23.9.2010 | 3 minutes of reading time

Inline comments within code are “evil” and everybody who still uses inline comments today is a really, really bad developer and should get his license revoked. That’s what seems to be consensus throughout the developer community … or at least throughout the “up to date” community.

Okay, but I say that we need more inline comments. So, what’s wrong with me? Have I gone completely nuts?

Now, while answering the last two questions might be a difficult task … 😉 … my idea about inline comments is quite straightforward:

If you want to understand any kind of solution, i.e. whenever you need to implement some new feature within an existing, yet unknown code base, you need at least three essential questions to be answered:

  • Why?
  • What?
  • How?

So, how will you get these questions answered without having the original developer at hand?

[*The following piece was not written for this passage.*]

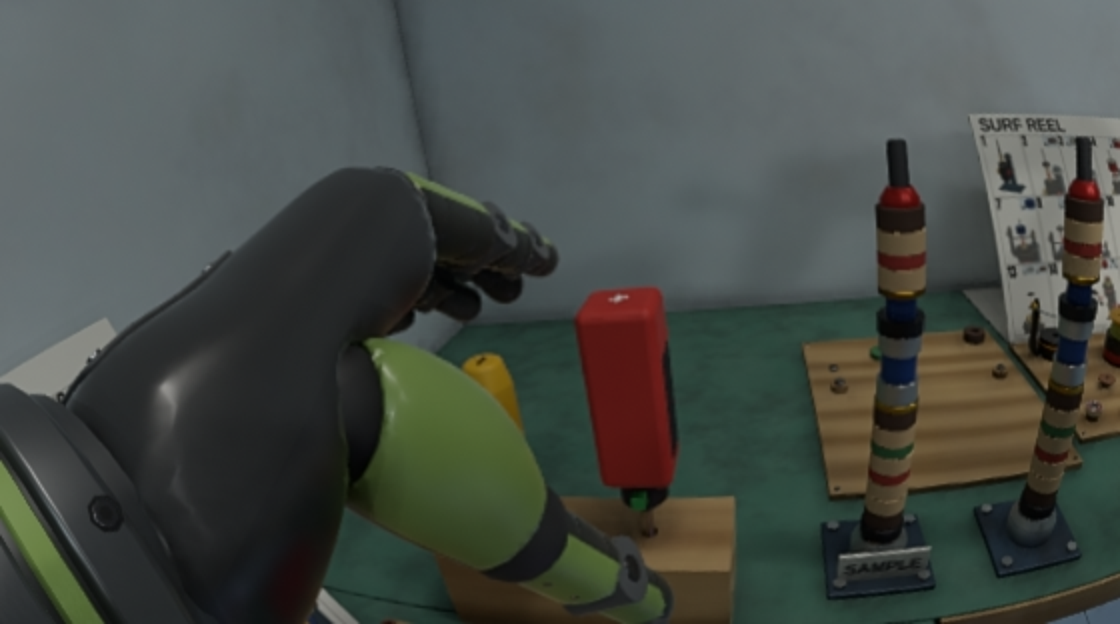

  • The “How” is simple. That is the code in itself. Thus, it definitely makes sense to write the code as understandable as possible that everybody else will understand the “How” as easy as possible.
  • The “What” is usually the domain of the class/method/function/… header. The comment header describes “What” the piece of code down below is meant to do. In Java that is the domain of the Javadoc, other programming languages have their own means or conventions for that.
  • But where is the “Why”? The code itself cannot answer the question for obvious reasons and the Javadoc, etc. is not meant for this. It has to focus on the “What”. You could put the “Why” part to a separate artifact, an extra document, i.e. a design document or whatever. But that is quite cumbersome. Also there is a high probability that any changes, refactorings, etc. in the code wouldn’t find their way into that document so that it becomes obsolete quite fast. Hence, it would be better to place the answers to the “Why” questions right at the place where you can see the effect of the corresponding decision, right next to the code that shows “How” the decision of the “Why” question was implemented.

That’s where inline comments come in handy. They provide a perfect means to describe rationale for certain decisions that you find within the code. Whenever you think “Why the heck did he or she implement that piece of code this way?” it would be just perfect to find an inline comment right next to the piece of code that answers that question, wouldn’t it? But today most of the time you will look in vain for those answers. Instead you might have to ask the original developer if he or she is still around and remembers that decision or that knowledge is gone for good and you have to guess the rationale.

Thus, for me the domain of inline comments is answering “Why” questions and from my experience from a maintainability and changeability perspective (that’s where the architect inside kicks in 😉 ) understanding the “Why” is often a lot more important than understanding the “What” … and the “How” is laid out in the source code anyway.

That’s the reason why I say that we need more inline comments

  • not for explaining the “What”, that’s the domain of the header comments
  • not for explaining the “How”, the code should answer that by itself
  • but for answering those “Why” questions, to provide the rationale for design and implementation decisions that are missing most of the time

Therefore here’s my concluding tip for you:

Kick that rule off your coding standard that says

“You are not allowed to use inline comments”

and replace it with

“You should use inline comments only to explain (non-obvious) design and implementation decisions (“Why” questions) … and don’t forget to use them for this purpose!”